Durante le verifiche sono emerse diverse irregolarità. In particolare, all’interno dei locali sono stati rinvenuti circa 240 chilogrammi di prodotti alimentari scaduti o sprovvisti delle necessarie indicazioni sulla tracciabilità, elementi indispensabili per garantire la sicurezza nella filiera alimentare. Gli alimenti sono stati quindi posti sotto sequestro.
A seguito delle violazioni accertate, ai titolari delle attività controllate sono state contestati illeciti amministrativi per un totale di 4.000 euro. Parallelamente, il personale sanitario intervenuto ha rilevato ulteriori criticità sotto il profilo igienico, tra cui la presenza di muffe in alcuni ambienti destinati alla conservazione e lavorazione degli alimenti e l’assenza del piano di autocontrollo HACCP, documento obbligatorio per la gestione della sicurezza alimentare.

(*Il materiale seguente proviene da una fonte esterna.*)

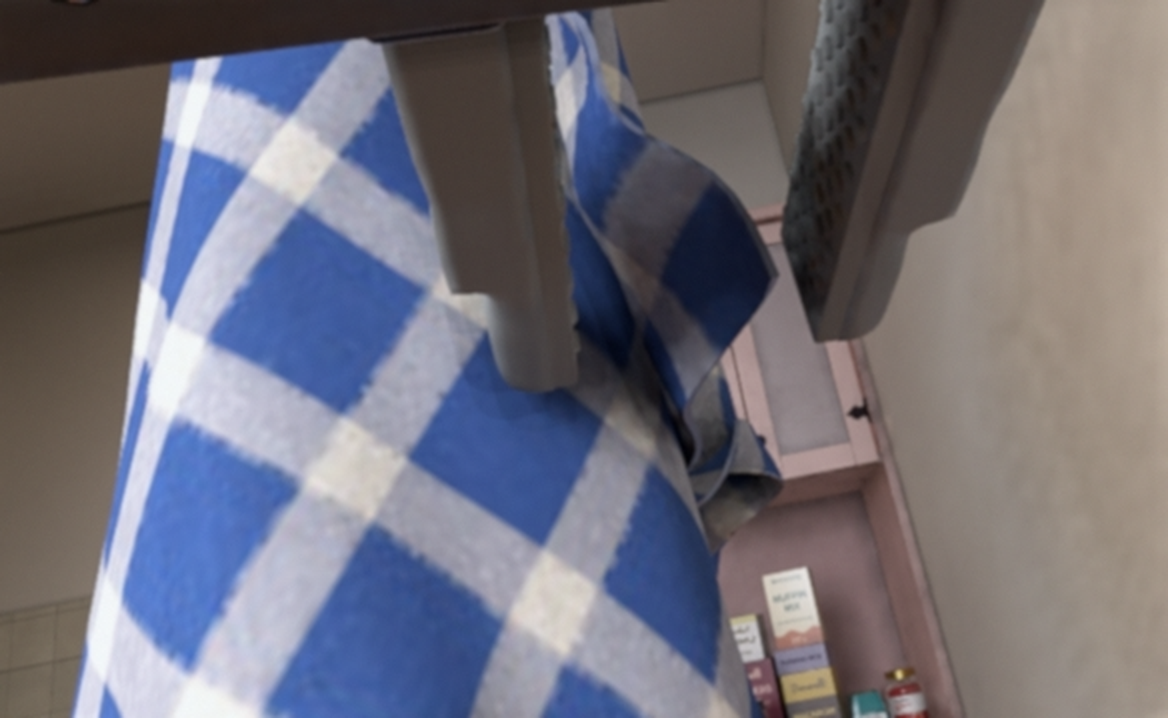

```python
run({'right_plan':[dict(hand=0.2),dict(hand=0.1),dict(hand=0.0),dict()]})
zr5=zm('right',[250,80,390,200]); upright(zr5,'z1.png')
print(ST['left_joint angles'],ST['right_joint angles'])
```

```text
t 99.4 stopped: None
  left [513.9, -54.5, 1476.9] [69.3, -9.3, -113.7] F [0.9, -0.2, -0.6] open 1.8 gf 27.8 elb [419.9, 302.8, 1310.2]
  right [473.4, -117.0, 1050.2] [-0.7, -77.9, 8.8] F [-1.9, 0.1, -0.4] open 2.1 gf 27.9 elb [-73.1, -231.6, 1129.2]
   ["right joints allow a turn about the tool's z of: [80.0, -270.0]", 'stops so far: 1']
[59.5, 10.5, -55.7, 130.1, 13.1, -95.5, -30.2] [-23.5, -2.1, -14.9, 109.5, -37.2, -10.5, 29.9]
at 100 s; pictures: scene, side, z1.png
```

Per tali motivi è stato disposto l’adeguamento immediato alle prescrizioni indicate dagli ispettori: i gestori avranno tre giorni di tempo per ripristinare le condizioni previste dalla normativa, con l’avvertenza che, in caso di mancato rispetto delle disposizioni, potrà essere adottato il provvedimento di sospensione dell’attività.

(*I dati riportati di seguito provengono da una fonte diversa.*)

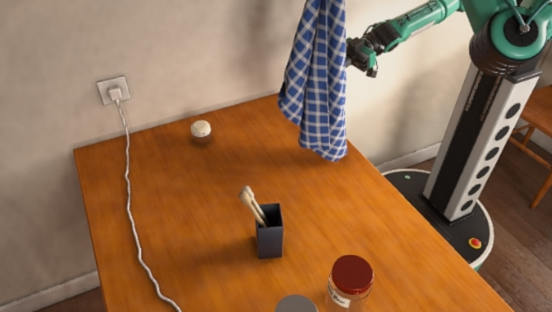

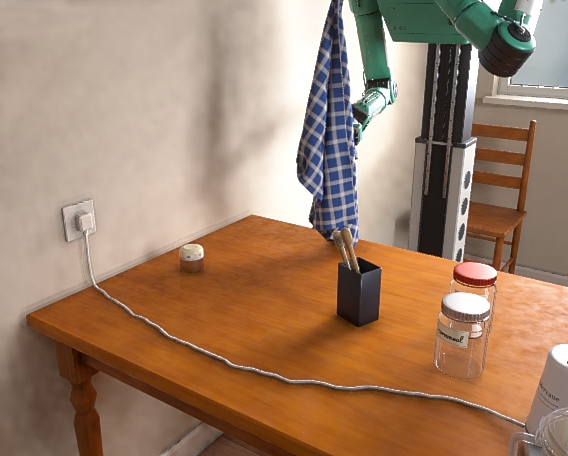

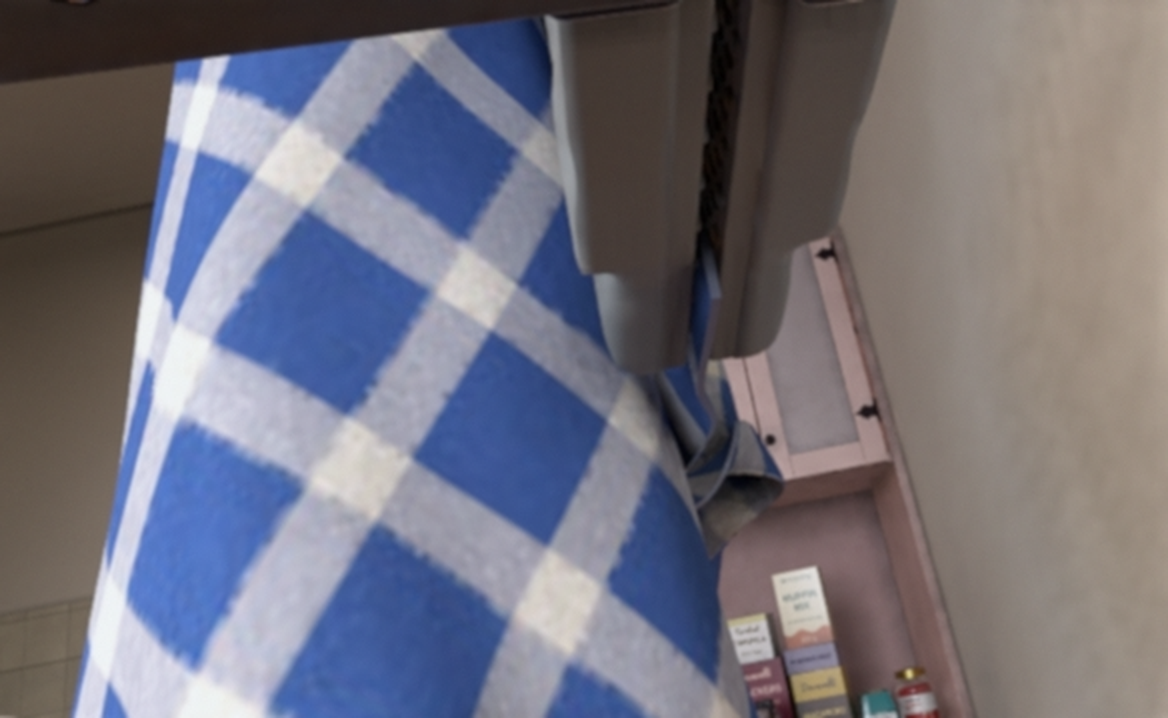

L’operazione rientra nel più ampio programma di controlli pianificato dalle autorità per monitorare le attività aperte al pubblico e prevenire situazioni che possano rappresentare un rischio per la salute dei cittadini. L’azione coordinata tra Carabinieri e servizi sanitari continua dunque a rappresentare un presidio fondamentale per la tutela della sicurezza alimentare sul territorio.